But even more than the dynamic duo, the film is about 1960s Hollywood at the end of an era. As one who lived in Southern California at the time the film is set, I can attest that Tarantino’s attention to period detail is astounding. Uniting all the characters is the ubiquitous sound of 93 KHJ, the AM radio top-forty (or “Boss 30”) station that permeates the soundscape as does Wolfman Jack in another homage to a bygone era, American Graffiti. Tarantino is a master of the period soundtrack, which alone is worth the price of admission. The film doesn’t wallow in nostalgia but Tarantino lets Robert Richardson’s slightly over-exposed sun-drenched cinematography do all the talking, especially as it highlights Margot Robbie, cast as the ill-fated ingenue whose sunny sweetness represents Paradise Lost. 
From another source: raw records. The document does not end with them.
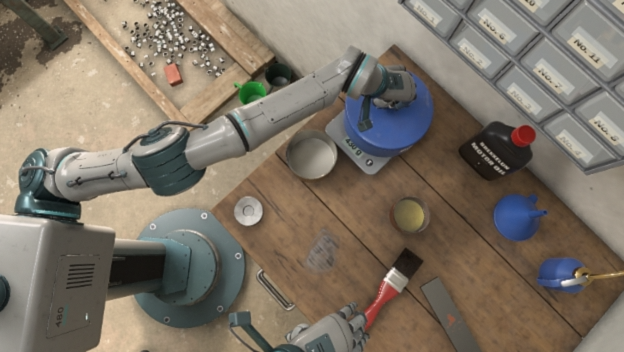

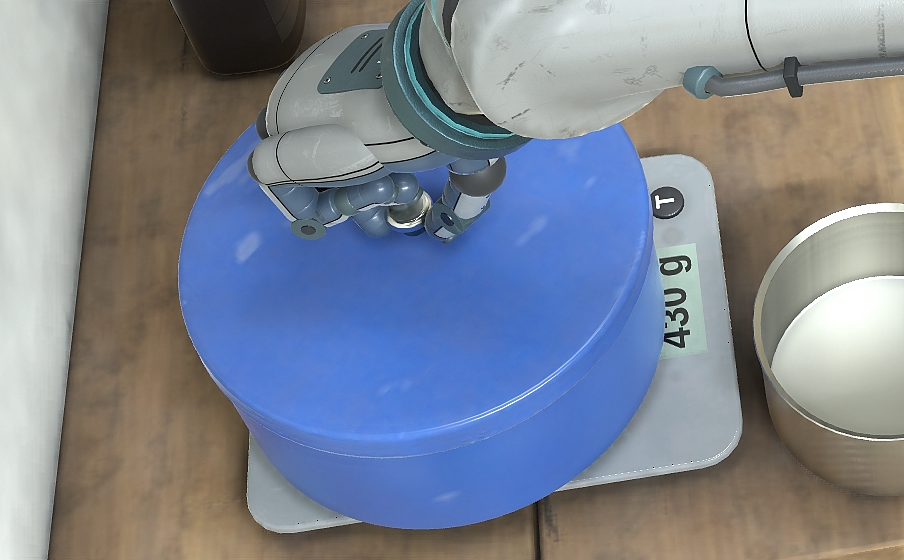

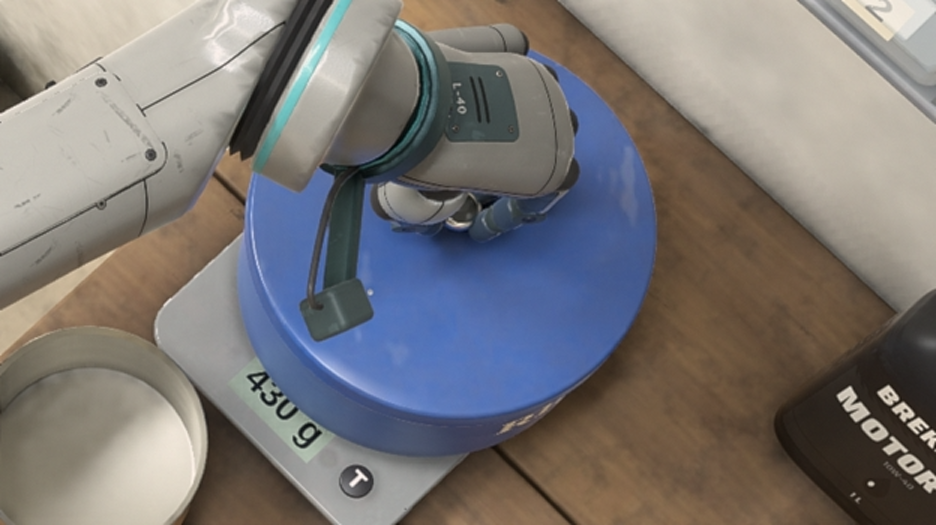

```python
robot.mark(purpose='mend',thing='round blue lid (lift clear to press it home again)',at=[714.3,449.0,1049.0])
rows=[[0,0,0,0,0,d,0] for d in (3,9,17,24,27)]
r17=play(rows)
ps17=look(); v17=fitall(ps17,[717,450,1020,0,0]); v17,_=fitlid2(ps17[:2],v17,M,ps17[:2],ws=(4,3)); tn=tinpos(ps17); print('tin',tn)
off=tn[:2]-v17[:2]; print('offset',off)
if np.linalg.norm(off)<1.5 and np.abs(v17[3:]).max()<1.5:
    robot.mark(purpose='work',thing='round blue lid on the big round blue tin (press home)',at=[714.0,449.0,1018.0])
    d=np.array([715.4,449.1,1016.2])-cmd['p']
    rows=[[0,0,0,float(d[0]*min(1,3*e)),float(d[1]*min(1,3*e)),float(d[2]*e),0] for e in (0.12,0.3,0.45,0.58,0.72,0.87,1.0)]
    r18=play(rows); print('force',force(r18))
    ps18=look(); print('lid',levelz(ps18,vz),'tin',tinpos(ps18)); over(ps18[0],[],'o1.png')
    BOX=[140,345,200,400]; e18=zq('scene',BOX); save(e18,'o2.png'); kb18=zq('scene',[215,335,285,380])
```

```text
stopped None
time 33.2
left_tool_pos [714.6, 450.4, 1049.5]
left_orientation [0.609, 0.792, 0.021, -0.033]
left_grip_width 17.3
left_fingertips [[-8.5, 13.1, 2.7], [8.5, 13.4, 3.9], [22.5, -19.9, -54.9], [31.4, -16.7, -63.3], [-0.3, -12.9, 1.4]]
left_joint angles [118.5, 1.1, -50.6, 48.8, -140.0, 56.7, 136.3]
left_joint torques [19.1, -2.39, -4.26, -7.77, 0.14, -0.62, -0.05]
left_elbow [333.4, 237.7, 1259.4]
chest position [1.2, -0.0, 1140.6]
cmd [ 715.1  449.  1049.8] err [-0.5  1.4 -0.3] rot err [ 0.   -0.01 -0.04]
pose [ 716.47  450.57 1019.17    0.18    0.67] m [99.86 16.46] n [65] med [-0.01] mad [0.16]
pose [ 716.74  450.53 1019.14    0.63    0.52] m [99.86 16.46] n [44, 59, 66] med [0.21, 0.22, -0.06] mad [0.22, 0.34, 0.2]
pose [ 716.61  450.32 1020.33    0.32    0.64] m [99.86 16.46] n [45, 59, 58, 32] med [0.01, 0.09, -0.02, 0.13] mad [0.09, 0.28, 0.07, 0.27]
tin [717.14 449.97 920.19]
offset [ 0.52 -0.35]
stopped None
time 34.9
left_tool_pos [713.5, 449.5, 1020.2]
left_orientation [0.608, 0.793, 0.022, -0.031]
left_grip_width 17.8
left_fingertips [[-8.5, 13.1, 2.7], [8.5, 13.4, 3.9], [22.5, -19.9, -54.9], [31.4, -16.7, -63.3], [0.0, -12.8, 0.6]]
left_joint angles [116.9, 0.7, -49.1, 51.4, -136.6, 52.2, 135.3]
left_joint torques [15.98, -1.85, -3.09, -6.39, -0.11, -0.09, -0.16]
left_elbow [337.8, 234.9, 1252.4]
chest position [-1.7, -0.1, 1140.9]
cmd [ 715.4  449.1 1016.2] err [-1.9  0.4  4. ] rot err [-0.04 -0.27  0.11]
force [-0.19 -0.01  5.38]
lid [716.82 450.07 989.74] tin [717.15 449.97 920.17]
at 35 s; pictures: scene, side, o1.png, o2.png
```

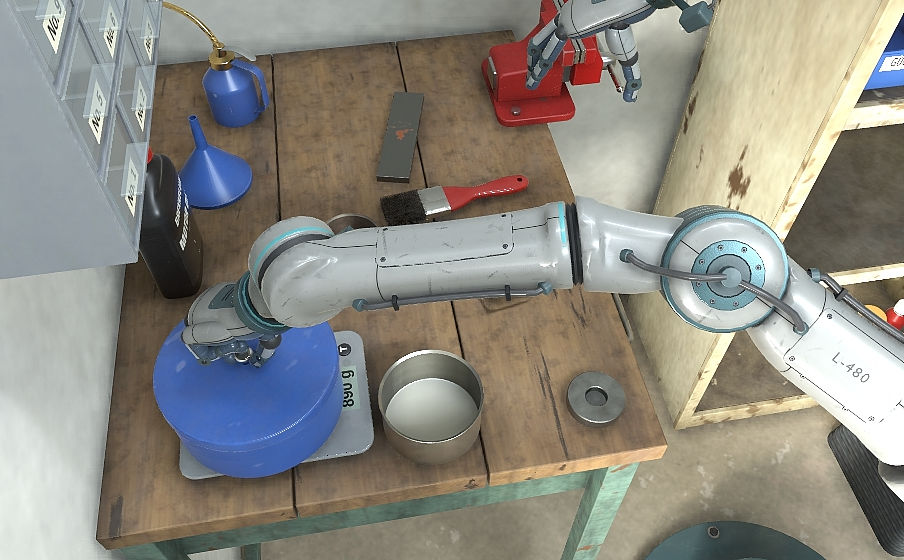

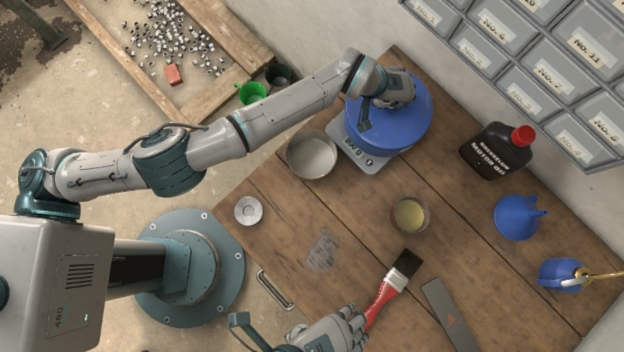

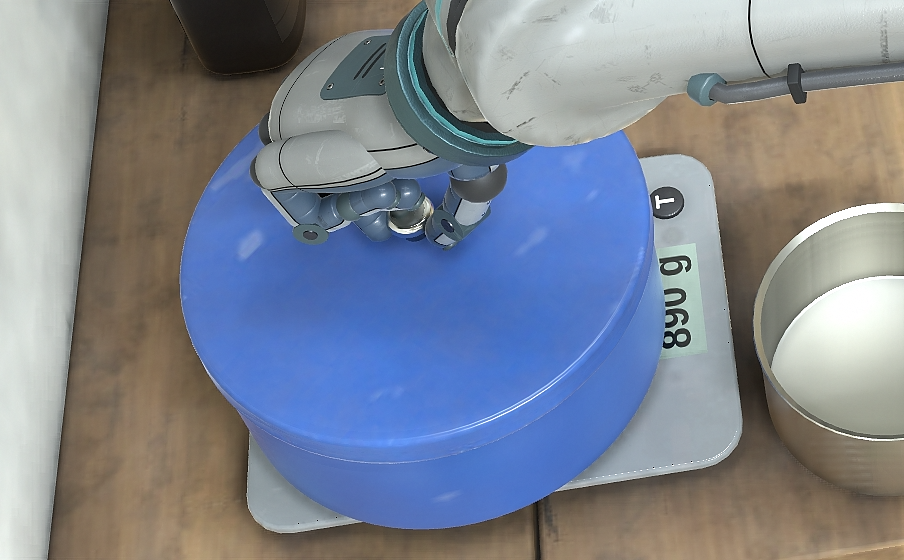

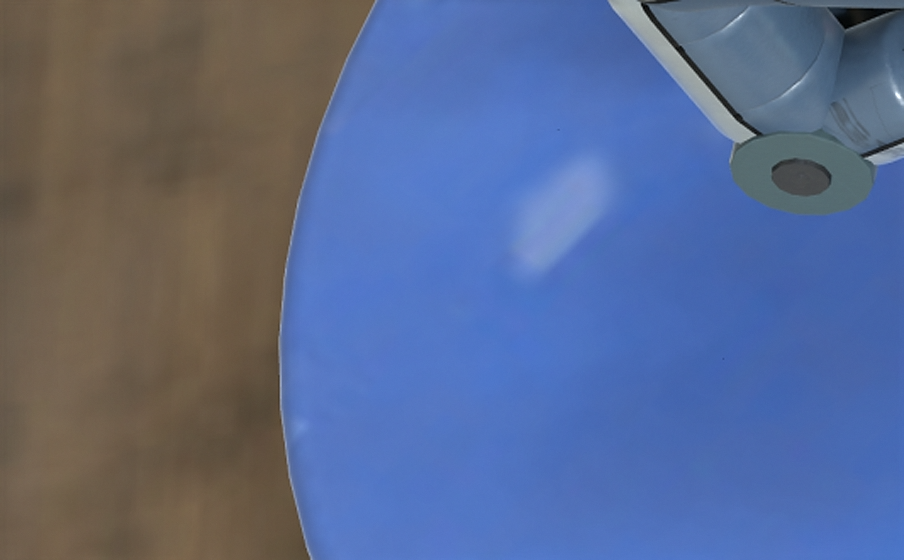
The film ambles its way to its grisly conclusion – which might be too gory for mass audiences. Tarantino clearly enjoys the journey, but tighter editing of this 160-minute behemoth would move the story along at a more 21st century pace. Nevertheless, Once Upon a Time… in Hollywood is a delight for the eyes and ears, and is Tarantino’s most fully realized film since 2003’s Kill Bill, Vol. 1.

Once Upon a Time… in Hollywood is rated R for violence, language, and sexual content. 3.5 stars out of 4.0.